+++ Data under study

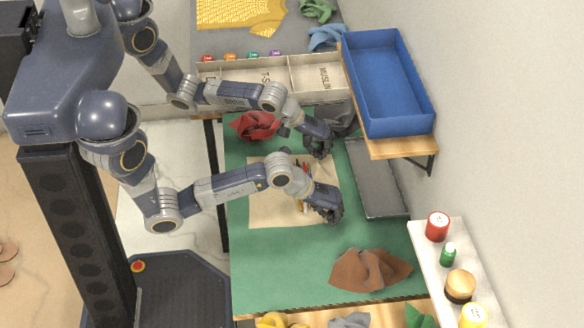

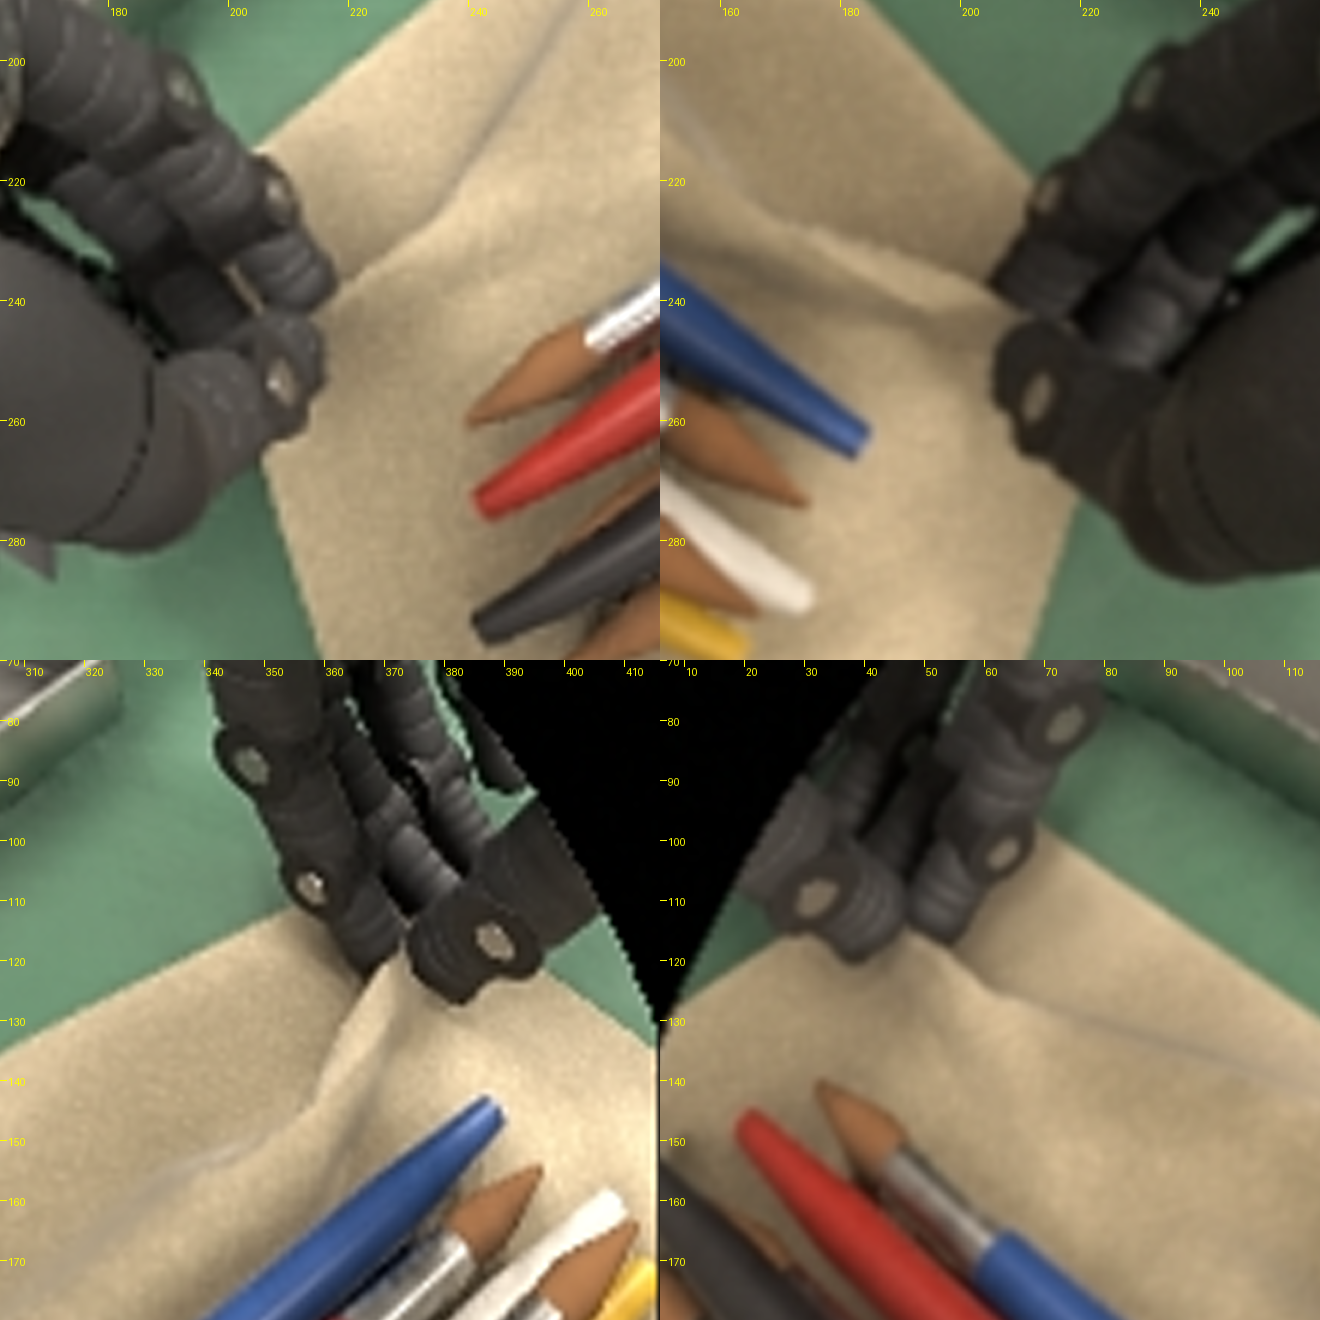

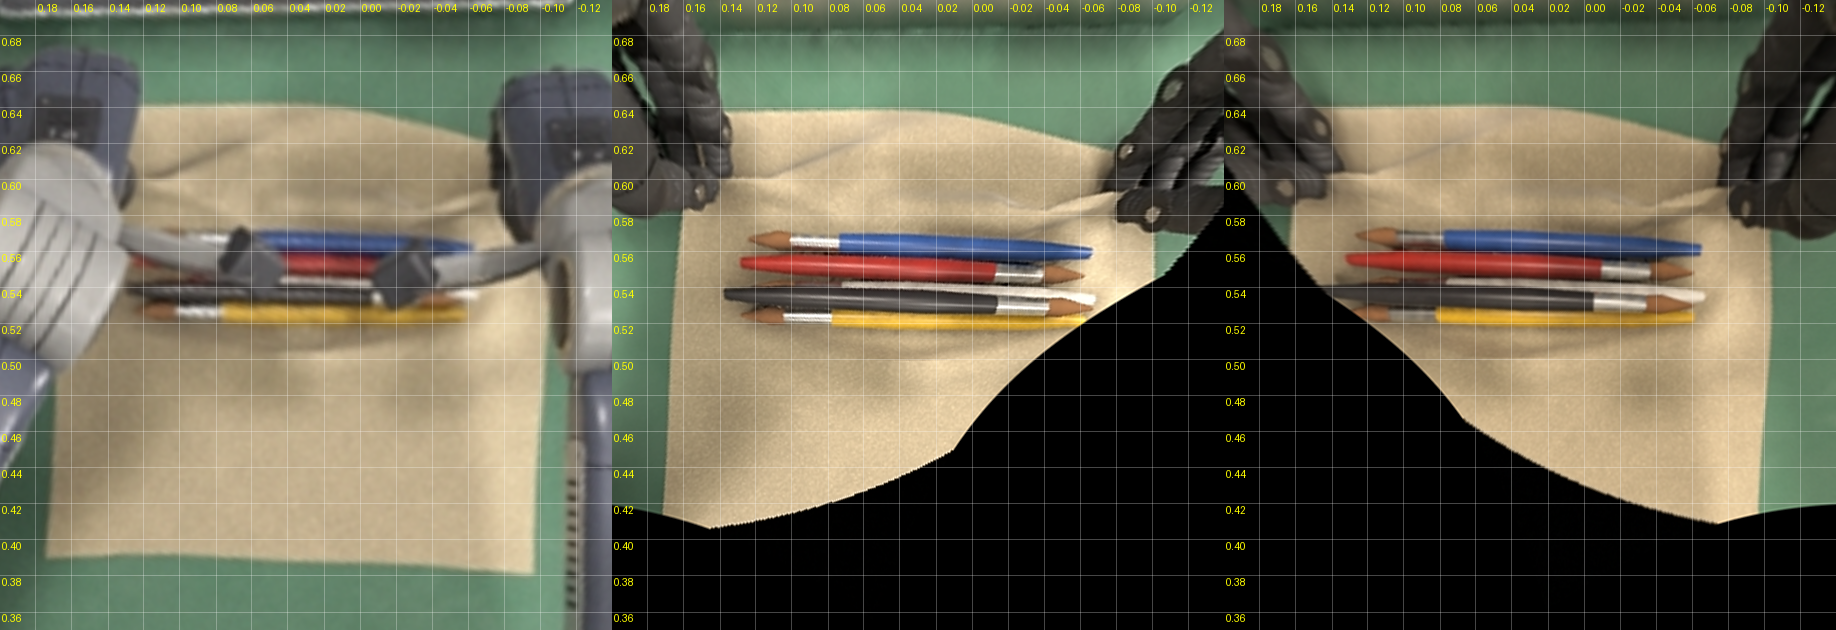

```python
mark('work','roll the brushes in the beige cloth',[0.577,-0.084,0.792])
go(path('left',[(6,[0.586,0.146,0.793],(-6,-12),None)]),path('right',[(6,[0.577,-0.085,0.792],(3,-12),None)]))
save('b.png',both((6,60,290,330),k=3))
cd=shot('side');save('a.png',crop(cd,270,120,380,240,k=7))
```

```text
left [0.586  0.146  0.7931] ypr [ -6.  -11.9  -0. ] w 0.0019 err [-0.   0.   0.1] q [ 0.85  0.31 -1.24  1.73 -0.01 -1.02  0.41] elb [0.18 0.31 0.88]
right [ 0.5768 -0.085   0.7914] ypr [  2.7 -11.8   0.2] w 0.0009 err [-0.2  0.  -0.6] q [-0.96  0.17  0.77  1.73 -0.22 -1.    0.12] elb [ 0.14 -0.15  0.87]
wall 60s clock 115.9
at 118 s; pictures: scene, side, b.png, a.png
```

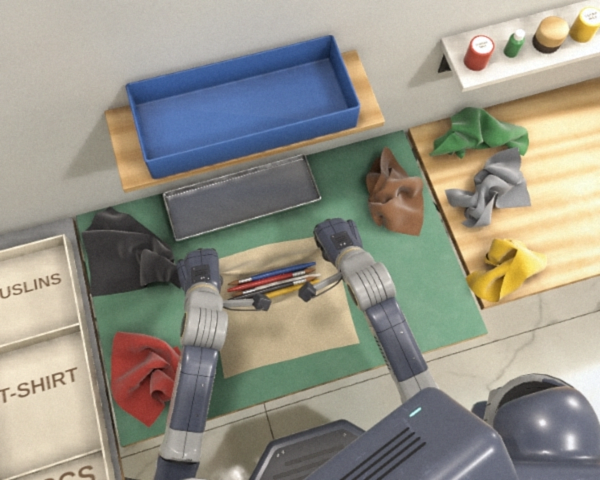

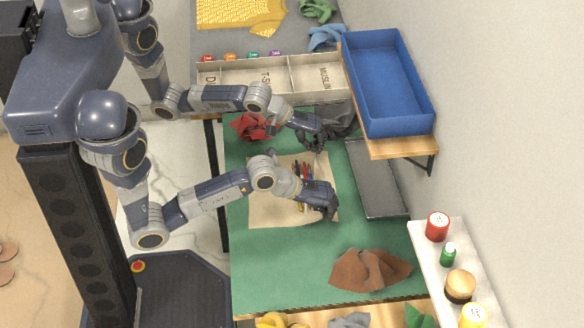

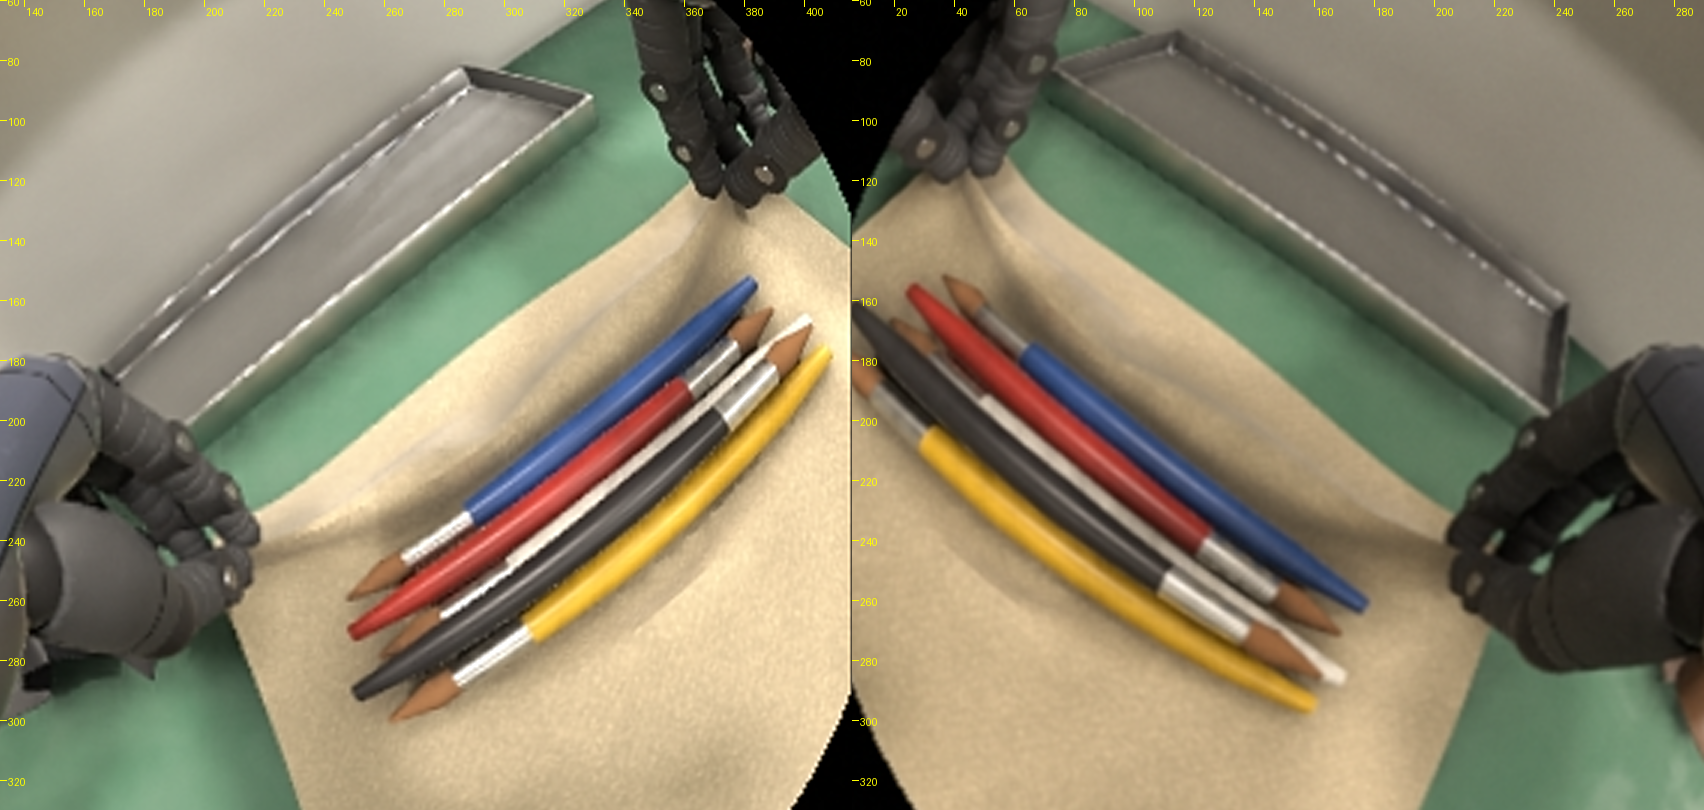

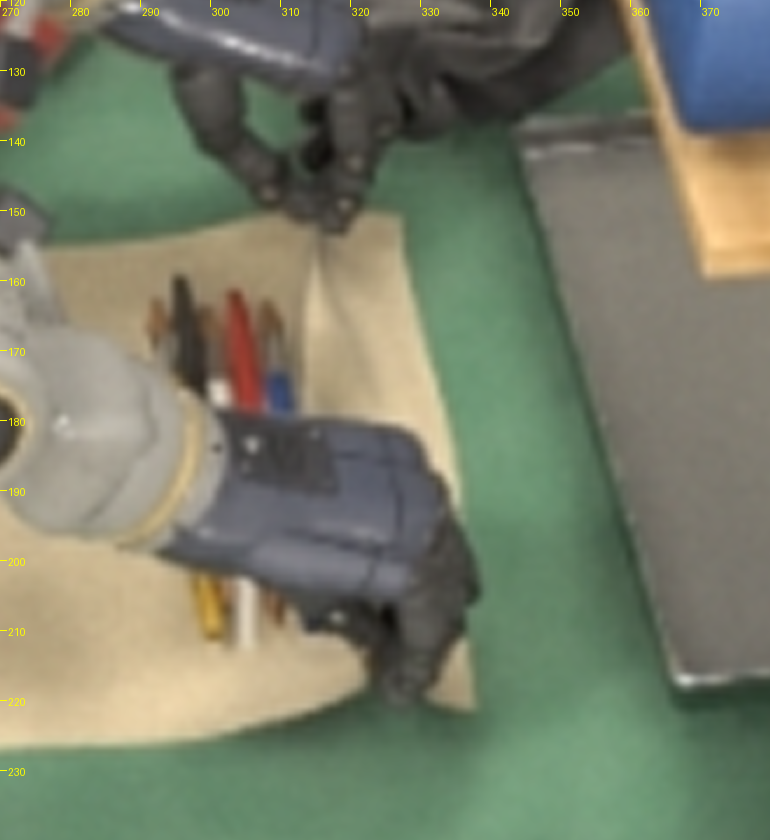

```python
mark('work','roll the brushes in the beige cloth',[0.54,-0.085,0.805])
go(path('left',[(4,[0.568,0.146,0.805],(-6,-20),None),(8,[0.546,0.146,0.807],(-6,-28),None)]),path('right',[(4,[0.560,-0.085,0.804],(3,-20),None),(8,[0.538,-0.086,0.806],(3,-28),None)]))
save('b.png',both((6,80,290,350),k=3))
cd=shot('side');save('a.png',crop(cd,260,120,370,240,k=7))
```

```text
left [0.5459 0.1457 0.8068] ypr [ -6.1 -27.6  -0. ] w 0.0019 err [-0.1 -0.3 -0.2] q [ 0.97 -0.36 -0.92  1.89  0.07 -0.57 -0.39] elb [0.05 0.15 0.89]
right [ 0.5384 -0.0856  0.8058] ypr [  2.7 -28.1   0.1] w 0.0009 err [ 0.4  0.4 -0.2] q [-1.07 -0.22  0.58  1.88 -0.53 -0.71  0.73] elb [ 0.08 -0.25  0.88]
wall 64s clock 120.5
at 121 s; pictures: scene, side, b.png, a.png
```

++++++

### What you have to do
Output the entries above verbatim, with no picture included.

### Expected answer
```python
mark('work','roll the brushes in the beige cloth',[0.577,-0.084,0.792])
go(path('left',[(6,[0.586,0.146,0.793],(-6,-12),None)]),path('right',[(6,[0.577,-0.085,0.792],(3,-12),None)]))
save('b.png',both((6,60,290,330),k=3))
cd=shot('side');save('a.png',crop(cd,270,120,380,240,k=7))
```

```text
left [0.586  0.146  0.7931] ypr [ -6.  -11.9  -0. ] w 0.0019 err [-0.   0.   0.1] q [ 0.85  0.31 -1.24  1.73 -0.01 -1.02  0.41] elb [0.18 0.31 0.88]
right [ 0.5768 -0.085   0.7914] ypr [  2.7 -11.8   0.2] w 0.0009 err [-0.2  0.  -0.6] q [-0.96  0.17  0.77  1.73 -0.22 -1.    0.12] elb [ 0.14 -0.15  0.87]
wall 60s clock 115.9
at 118 s; pictures: scene, side, b.png, a.png
```





```python
mark('work','roll the brushes in the beige cloth',[0.54,-0.085,0.805])
go(path('left',[(4,[0.568,0.146,0.805],(-6,-20),None),(8,[0.546,0.146,0.807],(-6,-28),None)]),path('right',[(4,[0.560,-0.085,0.804],(3,-20),None),(8,[0.538,-0.086,0.806],(3,-28),None)]))
save('b.png',both((6,80,290,350),k=3))
cd=shot('side');save('a.png',crop(cd,260,120,370,240,k=7))
```

```text
left [0.5459 0.1457 0.8068] ypr [ -6.1 -27.6  -0. ] w 0.0019 err [-0.1 -0.3 -0.2] q [ 0.97 -0.36 -0.92  1.89  0.07 -0.57 -0.39] elb [0.05 0.15 0.89]
right [ 0.5384 -0.0856  0.8058] ypr [  2.7 -28.1   0.1] w 0.0009 err [ 0.4  0.4 -0.2] q [-1.07 -0.22  0.58  1.88 -0.53 -0.71  0.73] elb [ 0.08 -0.25  0.88]
wall 64s clock 120.5
at 121 s; pictures: scene, side, b.png, a.png
```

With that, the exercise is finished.